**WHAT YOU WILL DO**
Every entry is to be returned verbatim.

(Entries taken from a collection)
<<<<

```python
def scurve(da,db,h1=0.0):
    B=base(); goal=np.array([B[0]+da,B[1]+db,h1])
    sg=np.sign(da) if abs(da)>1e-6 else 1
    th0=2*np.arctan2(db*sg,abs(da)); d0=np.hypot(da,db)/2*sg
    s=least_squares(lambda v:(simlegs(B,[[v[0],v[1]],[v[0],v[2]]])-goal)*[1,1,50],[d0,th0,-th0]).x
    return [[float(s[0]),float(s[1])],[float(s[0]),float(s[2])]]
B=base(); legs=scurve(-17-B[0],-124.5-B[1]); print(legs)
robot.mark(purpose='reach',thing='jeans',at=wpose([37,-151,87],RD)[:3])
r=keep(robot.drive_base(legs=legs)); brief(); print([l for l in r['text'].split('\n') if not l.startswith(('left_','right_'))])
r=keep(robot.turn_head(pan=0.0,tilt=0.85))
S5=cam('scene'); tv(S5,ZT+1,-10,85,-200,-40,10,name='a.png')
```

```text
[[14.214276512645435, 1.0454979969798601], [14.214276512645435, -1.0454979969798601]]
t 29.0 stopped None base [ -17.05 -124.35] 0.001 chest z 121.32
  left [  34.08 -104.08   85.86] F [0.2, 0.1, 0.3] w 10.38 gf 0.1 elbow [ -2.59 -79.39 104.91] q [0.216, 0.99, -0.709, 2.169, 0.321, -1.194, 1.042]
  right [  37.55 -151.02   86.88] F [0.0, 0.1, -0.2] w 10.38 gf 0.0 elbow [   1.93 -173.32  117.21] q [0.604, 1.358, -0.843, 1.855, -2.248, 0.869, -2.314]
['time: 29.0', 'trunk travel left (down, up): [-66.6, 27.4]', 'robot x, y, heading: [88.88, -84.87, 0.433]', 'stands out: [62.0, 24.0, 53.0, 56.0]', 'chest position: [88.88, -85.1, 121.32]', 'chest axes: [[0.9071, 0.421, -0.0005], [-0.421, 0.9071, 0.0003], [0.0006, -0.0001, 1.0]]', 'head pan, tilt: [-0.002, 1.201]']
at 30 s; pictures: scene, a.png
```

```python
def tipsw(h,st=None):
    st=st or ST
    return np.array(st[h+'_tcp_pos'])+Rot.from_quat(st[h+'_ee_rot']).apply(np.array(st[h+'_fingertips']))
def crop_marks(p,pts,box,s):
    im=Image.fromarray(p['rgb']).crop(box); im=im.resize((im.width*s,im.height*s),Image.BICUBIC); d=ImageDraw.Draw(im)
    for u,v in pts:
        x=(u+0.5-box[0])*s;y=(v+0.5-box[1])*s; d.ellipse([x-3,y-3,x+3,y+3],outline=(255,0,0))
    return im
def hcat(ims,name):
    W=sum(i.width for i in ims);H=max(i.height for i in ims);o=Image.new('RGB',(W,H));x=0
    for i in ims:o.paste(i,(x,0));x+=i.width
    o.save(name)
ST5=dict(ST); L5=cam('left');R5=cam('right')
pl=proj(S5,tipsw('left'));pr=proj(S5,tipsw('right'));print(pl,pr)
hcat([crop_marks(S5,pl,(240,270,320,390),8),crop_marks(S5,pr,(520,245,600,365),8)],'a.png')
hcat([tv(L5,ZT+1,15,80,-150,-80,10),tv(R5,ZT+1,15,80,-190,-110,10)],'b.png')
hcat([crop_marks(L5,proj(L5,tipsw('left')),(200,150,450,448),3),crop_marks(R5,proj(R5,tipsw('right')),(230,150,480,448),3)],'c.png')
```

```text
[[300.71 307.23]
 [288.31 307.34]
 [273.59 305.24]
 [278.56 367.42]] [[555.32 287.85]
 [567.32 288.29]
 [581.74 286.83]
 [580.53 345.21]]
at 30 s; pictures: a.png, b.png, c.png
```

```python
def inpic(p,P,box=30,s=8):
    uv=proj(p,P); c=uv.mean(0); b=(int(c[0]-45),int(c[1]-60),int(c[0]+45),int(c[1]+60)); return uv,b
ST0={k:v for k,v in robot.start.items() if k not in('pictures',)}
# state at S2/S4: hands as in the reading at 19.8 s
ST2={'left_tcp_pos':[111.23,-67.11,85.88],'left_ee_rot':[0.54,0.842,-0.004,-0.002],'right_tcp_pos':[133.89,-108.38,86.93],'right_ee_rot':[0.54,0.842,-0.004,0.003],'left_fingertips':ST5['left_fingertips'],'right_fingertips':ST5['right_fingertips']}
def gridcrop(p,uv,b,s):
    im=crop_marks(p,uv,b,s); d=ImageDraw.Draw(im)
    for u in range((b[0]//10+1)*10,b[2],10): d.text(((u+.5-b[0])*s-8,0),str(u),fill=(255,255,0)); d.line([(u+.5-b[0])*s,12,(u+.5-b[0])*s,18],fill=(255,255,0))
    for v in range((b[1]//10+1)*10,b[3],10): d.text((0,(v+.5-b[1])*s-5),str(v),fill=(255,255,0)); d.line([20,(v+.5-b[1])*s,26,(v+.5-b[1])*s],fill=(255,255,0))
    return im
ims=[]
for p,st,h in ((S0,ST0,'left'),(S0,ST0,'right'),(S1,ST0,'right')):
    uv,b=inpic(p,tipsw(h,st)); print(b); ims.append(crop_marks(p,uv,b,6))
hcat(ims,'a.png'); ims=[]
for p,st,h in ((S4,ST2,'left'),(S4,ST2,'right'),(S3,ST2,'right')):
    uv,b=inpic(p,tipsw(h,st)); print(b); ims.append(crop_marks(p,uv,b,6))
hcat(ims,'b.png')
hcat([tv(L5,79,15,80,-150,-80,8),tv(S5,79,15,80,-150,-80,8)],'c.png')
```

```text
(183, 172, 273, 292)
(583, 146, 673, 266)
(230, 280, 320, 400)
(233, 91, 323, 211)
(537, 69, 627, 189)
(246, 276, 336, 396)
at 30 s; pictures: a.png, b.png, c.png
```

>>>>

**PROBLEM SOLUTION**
```python
def scurve(da,db,h1=0.0):
    B=base(); goal=np.array([B[0]+da,B[1]+db,h1])
    sg=np.sign(da) if abs(da)>1e-6 else 1
    th0=2*np.arctan2(db*sg,abs(da)); d0=np.hypot(da,db)/2*sg
    s=least_squares(lambda v:(simlegs(B,[[v[0],v[1]],[v[0],v[2]]])-goal)*[1,1,50],[d0,th0,-th0]).x
    return [[float(s[0]),float(s[1])],[float(s[0]),float(s[2])]]
B=base(); legs=scurve(-17-B[0],-124.5-B[1]); print(legs)
robot.mark(purpose='reach',thing='jeans',at=wpose([37,-151,87],RD)[:3])
r=keep(robot.drive_base(legs=legs)); brief(); print([l for l in r['text'].split('\n') if not l.startswith(('left_','right_'))])
r=keep(robot.turn_head(pan=0.0,tilt=0.85))
S5=cam('scene'); tv(S5,ZT+1,-10,85,-200,-40,10,name='a.png')
```

```text
[[14.214276512645435, 1.0454979969798601], [14.214276512645435, -1.0454979969798601]]
t 29.0 stopped None base [ -17.05 -124.35] 0.001 chest z 121.32
  left [  34.08 -104.08   85.86] F [0.2, 0.1, 0.3] w 10.38 gf 0.1 elbow [ -2.59 -79.39 104.91] q [0.216, 0.99, -0.709, 2.169, 0.321, -1.194, 1.042]
  right [  37.55 -151.02   86.88] F [0.0, 0.1, -0.2] w 10.38 gf 0.0 elbow [   1.93 -173.32  117.21] q [0.604, 1.358, -0.843, 1.855, -2.248, 0.869, -2.314]
['time: 29.0', 'trunk travel left (down, up): [-66.6, 27.4]', 'robot x, y, heading: [88.88, -84.87, 0.433]', 'stands out: [62.0, 24.0, 53.0, 56.0]', 'chest position: [88.88, -85.1, 121.32]', 'chest axes: [[0.9071, 0.421, -0.0005], [-0.421, 0.9071, 0.0003], [0.0006, -0.0001, 1.0]]', 'head pan, tilt: [-0.002, 1.201]']
at 30 s; pictures: scene, a.png
```

```python
def tipsw(h,st=None):
    st=st or ST
    return np.array(st[h+'_tcp_pos'])+Rot.from_quat(st[h+'_ee_rot']).apply(np.array(st[h+'_fingertips']))
def crop_marks(p,pts,box,s):
    im=Image.fromarray(p['rgb']).crop(box); im=im.resize((im.width*s,im.height*s),Image.BICUBIC); d=ImageDraw.Draw(im)
    for u,v in pts:
        x=(u+0.5-box[0])*s;y=(v+0.5-box[1])*s; d.ellipse([x-3,y-3,x+3,y+3],outline=(255,0,0))
    return im
def hcat(ims,name):
    W=sum(i.width for i in ims);H=max(i.height for i in ims);o=Image.new('RGB',(W,H));x=0
    for i in ims:o.paste(i,(x,0));x+=i.width
    o.save(name)
ST5=dict(ST); L5=cam('left');R5=cam('right')
pl=proj(S5,tipsw('left'));pr=proj(S5,tipsw('right'));print(pl,pr)
hcat([crop_marks(S5,pl,(240,270,320,390),8),crop_marks(S5,pr,(520,245,600,365),8)],'a.png')
hcat([tv(L5,ZT+1,15,80,-150,-80,10),tv(R5,ZT+1,15,80,-190,-110,10)],'b.png')
hcat([crop_marks(L5,proj(L5,tipsw('left')),(200,150,450,448),3),crop_marks(R5,proj(R5,tipsw('right')),(230,150,480,448),3)],'c.png')
```

```text
[[300.71 307.23]
 [288.31 307.34]
 [273.59 305.24]
 [278.56 367.42]] [[555.32 287.85]
 [567.32 288.29]
 [581.74 286.83]
 [580.53 345.21]]
at 30 s; pictures: a.png, b.png, c.png
```

```python
def inpic(p,P,box=30,s=8):
    uv=proj(p,P); c=uv.mean(0); b=(int(c[0]-45),int(c[1]-60),int(c[0]+45),int(c[1]+60)); return uv,b
ST0={k:v for k,v in robot.start.items() if k not in('pictures',)}
# state at S2/S4: hands as in the reading at 19.8 s
ST2={'left_tcp_pos':[111.23,-67.11,85.88],'left_ee_rot':[0.54,0.842,-0.004,-0.002],'right_tcp_pos':[133.89,-108.38,86.93],'right_ee_rot':[0.54,0.842,-0.004,0.003],'left_fingertips':ST5['left_fingertips'],'right_fingertips':ST5['right_fingertips']}
def gridcrop(p,uv,b,s):
    im=crop_marks(p,uv,b,s); d=ImageDraw.Draw(im)
    for u in range((b[0]//10+1)*10,b[2],10): d.text(((u+.5-b[0])*s-8,0),str(u),fill=(255,255,0)); d.line([(u+.5-b[0])*s,12,(u+.5-b[0])*s,18],fill=(255,255,0))
    for v in range((b[1]//10+1)*10,b[3],10): d.text((0,(v+.5-b[1])*s-5),str(v),fill=(255,255,0)); d.line([20,(v+.5-b[1])*s,26,(v+.5-b[1])*s],fill=(255,255,0))
    return im
ims=[]
for p,st,h in ((S0,ST0,'left'),(S0,ST0,'right'),(S1,ST0,'right')):
    uv,b=inpic(p,tipsw(h,st)); print(b); ims.append(crop_marks(p,uv,b,6))
hcat(ims,'a.png'); ims=[]
for p,st,h in ((S4,ST2,'left'),(S4,ST2,'right'),(S3,ST2,'right')):
    uv,b=inpic(p,tipsw(h,st)); print(b); ims.append(crop_marks(p,uv,b,6))
hcat(ims,'b.png')
hcat([tv(L5,79,15,80,-150,-80,8),tv(S5,79,15,80,-150,-80,8)],'c.png')
```

```text
(183, 172, 273, 292)
(583, 146, 673, 266)
(230, 280, 320, 400)
(233, 91, 323, 211)
(537, 69, 627, 189)
(246, 276, 336, 396)
at 30 s; pictures: a.png, b.png, c.png
```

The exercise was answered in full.